The 2014 Belk Bowl was a college football bowl game that was played on December 30, 2014, at Bank of America Stadium in Charlotte, North Carolina in the United States. The thirteenth annual Belk Bowl, it matched the Georgia Bulldogs of the Southeastern Conference against the Louisville Cardinals of the Atlantic Coast Conference. The game started at 6:45 p.m. EST and aired on ESPN. It was one of the 2014–15 bowl games played at the conclusion of the 2014 FBS football season. The game was sponsored by Charlotte-based department store chain Belk. The Bulldogs won the matchup by a final score of 37–14.

==Teams==
The game featured the Georgia Bulldogs of the Southeastern Conference against the Louisville Cardinals of the Atlantic Coast Conference. Georgia was runner-up in the SEC Eastern Division, whereas Louisville was third in the ACC Atlantic Division.

The game represented the first overall meeting between these two teams.

===Georgia Bulldogs===

After finishing their regular season with a 9–3 record, the Bulldogs accepted their invitation to play in the game.

Georgia became the first representative of the SEC to ever play in the Belk Bowl. In addition to this being Georgia's first Belk Bowl, it was also the Bulldogs' 50th bowl game in program history.

===Louisville Cardinals===

After finishing their regular season with a 9–3 record, the Cardinals accepted their invitation to play in the game.

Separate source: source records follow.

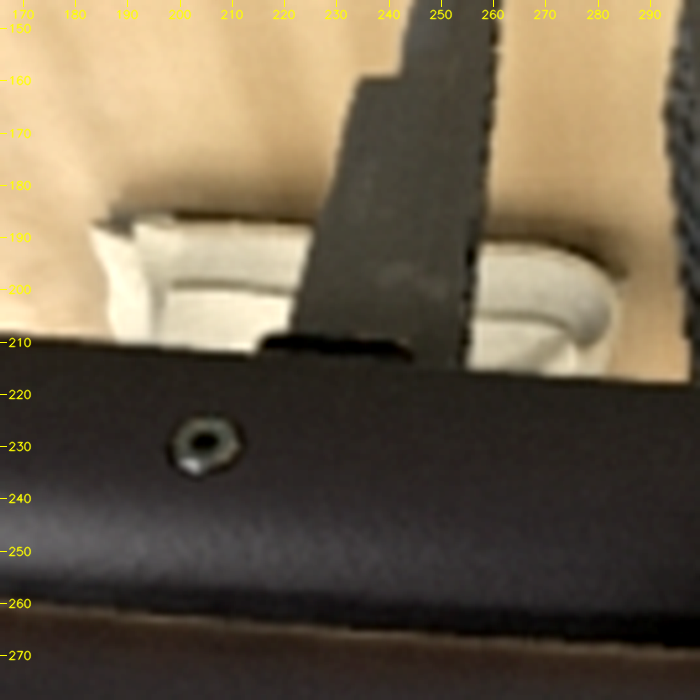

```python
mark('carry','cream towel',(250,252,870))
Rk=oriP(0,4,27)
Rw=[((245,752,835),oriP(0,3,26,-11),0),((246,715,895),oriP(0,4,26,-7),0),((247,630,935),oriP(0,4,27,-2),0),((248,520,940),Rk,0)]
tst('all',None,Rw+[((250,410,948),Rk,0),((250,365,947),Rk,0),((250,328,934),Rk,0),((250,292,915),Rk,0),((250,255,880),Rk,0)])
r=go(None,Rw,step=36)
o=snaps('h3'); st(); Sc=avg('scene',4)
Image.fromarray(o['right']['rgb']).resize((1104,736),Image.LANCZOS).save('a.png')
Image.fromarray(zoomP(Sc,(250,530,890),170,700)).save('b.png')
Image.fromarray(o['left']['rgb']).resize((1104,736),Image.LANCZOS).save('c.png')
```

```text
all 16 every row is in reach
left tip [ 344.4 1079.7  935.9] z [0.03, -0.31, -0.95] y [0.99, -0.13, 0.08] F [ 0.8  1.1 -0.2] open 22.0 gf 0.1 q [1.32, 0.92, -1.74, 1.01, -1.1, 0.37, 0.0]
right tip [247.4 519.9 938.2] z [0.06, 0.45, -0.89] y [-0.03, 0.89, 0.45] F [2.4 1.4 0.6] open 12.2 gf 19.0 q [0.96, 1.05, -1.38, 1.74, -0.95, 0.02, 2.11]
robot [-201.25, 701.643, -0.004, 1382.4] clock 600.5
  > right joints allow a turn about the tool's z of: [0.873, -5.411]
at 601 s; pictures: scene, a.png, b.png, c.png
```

The game was Louisville's second Belk Bowl; before they joined the ACC, the Cardinals played in the 2011 game (the first under the Belk name and sponsorship), losing to the NC State Wolfpack by a score of 31–24.

==Game summary==

===Scoring summary===

Source:

Scoring summary
| Quarter | Time | Drive |  |  | Team | Scoring information | Score |  |
| Plays | Yards | TOP | UGA | LOU |
| 1 | 8:24 | 8 | 90 | 3:16 | UGA | Chris Conley 45-yard touchdown reception from Hutson Mason, Marshall Morgan kick good | 7 | 0 |
| 1 | 4:25 | 9 | 84 | 3:59 | LOU | Gerald Christian 12-yard touchdown reception from Kyle Bolin, John Wallace kick good | 7 | 7 |
| 2 | 11:33 | 9 | 43 | 2:30 | UGA | 41-yard field goal by Morgan | 10 | 7 |
| 2 | 6:40 | 7 | 76 | 2:19 | UGA | Nick Chubb 31-yard touchdown run, Morgan kick good | 17 | 7 |
| 2 | 4:58 | 4 | 4 | 1:23 | UGA | 22-yard field goal by Morgan | 20 | 7 |
| 3 | 5:41 | 3 | 97 | 0:57 | UGA | Sony Michel 2-yard touchdown run, Morgan kick good | 27 | 7 |
| 3 | 1:48 | 10 | 70 | 3:53 | LOU | Brandon Radcliff 6-yard touchdown run, Wallace kick good | 27 | 14 |
| 4 | 5:20 | 9 | 43 | 4:13 | UGA | 41-yard field goal by Morgan | 30 | 14 |
| 4 | 2:02 | 4 | 45 | 2:16 | UGA | Chubb 8-yard touchdown run, Morgan kick good | 37 | 14 |
| "TOP" = time of possession. For other American football terms, see Glossary of American football. |  |  |  |  |  |  | 37 | 14 |

===Statistics===

| Statistics | UGA | LOU |
|---|---|---|
| First downs | 22 | 20 |
| Plays–yards | 77–490 | 71–380 |
| Rushes–yards | 53–291 | 27–65 |
| Passing yards | 199 | 315 |
| Passing: Comp–Att–Int | 14–24–1 | 21–44–3 |
| Time of possession | 33:00 | 27:00 |

==Records==
According to UGA, "Nick Chubb was named the Belk Bowl MVP and finished with 269 yards and two touchdowns on 33 carries. His 269 yards was a career-high, SEC bowl record, marked his eighth-straight 100-yard rushing game and was the second-highest single game rushing total in Georgia history." Also, a 41-yard field goal by Marshall Morgan that gave the Bulldogs a 30–14 lead set a single-season record for Georgia in points scored. Including the bowl game, UGA scored 537 points over the course of the season.

Chubb also set three Belk Bowl records: rushing attempts, rushing yards, and "Longest Non-Scoring Run" (82 yards).